It’s past midnight now on Sunday morning, which is why I’m calling it 5 months and 22 days, although I will be talking about what happened on Saturday (5 months and 21 days). Quite recently I’ve got into the habit of staying up late and chatting on the internet, as you probably guessed from yesterday’s entry. It’s very late now and I know I should have been in bed a lot earlier, as I want to get back into the habit of early mornings. If I’m ever to get a job and keep it I need to get out of this routine of staying up late and waking up late. Sadly, staying up late is quite fun, even when I’m arguing on the discussion boards (like yesterday). When I was a kid I dreamed of being allowed to stay up this late. Another freedom to be grateful for in adulthood, I suppose.
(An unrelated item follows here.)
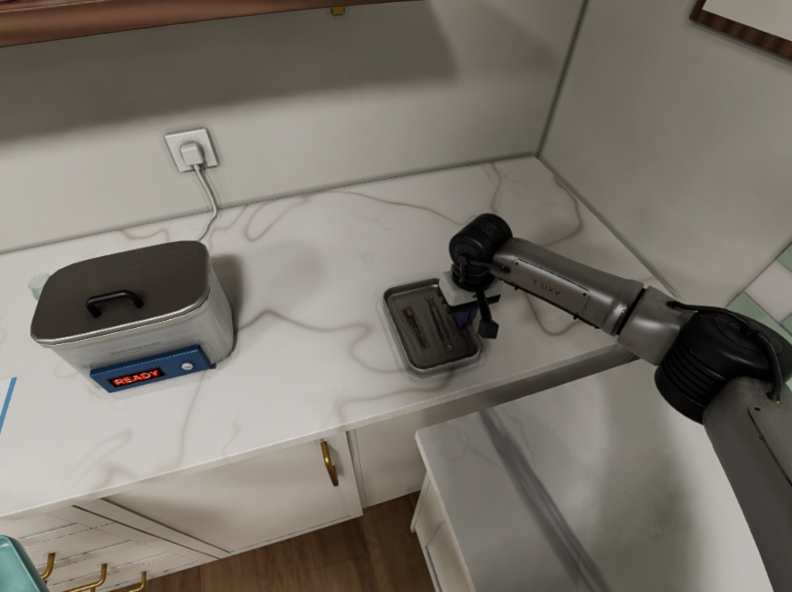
I’ve realised that what I was upset over yesterday was quite trivial, and there are far more important things going on in life. I’m not pissed off with social networking websites and political discussion forums any more. They will always serve a purpose; I only get pissed off with them because my relationship with myself isn’t working.
Earlier on in the evening I went to my meeting in West London, one of the ones I’ve always quite liked. As with most of the meetings that I go to, I have some friends there now, and it’s been a while since I felt any discomfort there. Tonight that changed, as I bumped into someone who I kind of didn’t want to see. This is the guy who I share the greeting commitment with on Sundays, who I had a run-in with a couple of months ago because we couldn’t agree on how best to share the commitment. Last week something else happened between us which I haven’t talked about here because I wasn’t sure if it would require too much detail. I feel I have to talk about it now, because it has become important today.
Last weekend this guy sent me a number of fairly unpleasant text messages. At the time I thought he must be drunk, because they only just made sense. I didn’t even know if they were meant for me, but whoever they were meant for, the intention was pretty nasty. Today he shows up at the meeting, and he’s giving the chair, and he’s talking about the past six months of his recovery, as if it has all been normal and good and he’s all better now. No mention of a relapse last weekend. So I can only assume that he wasn’t drunk last weekend, and the text messages were sent intentionally. Either that or he was lying tonight, and has for whatever reason chosen not to own up to the fact that he relapsed last weekend.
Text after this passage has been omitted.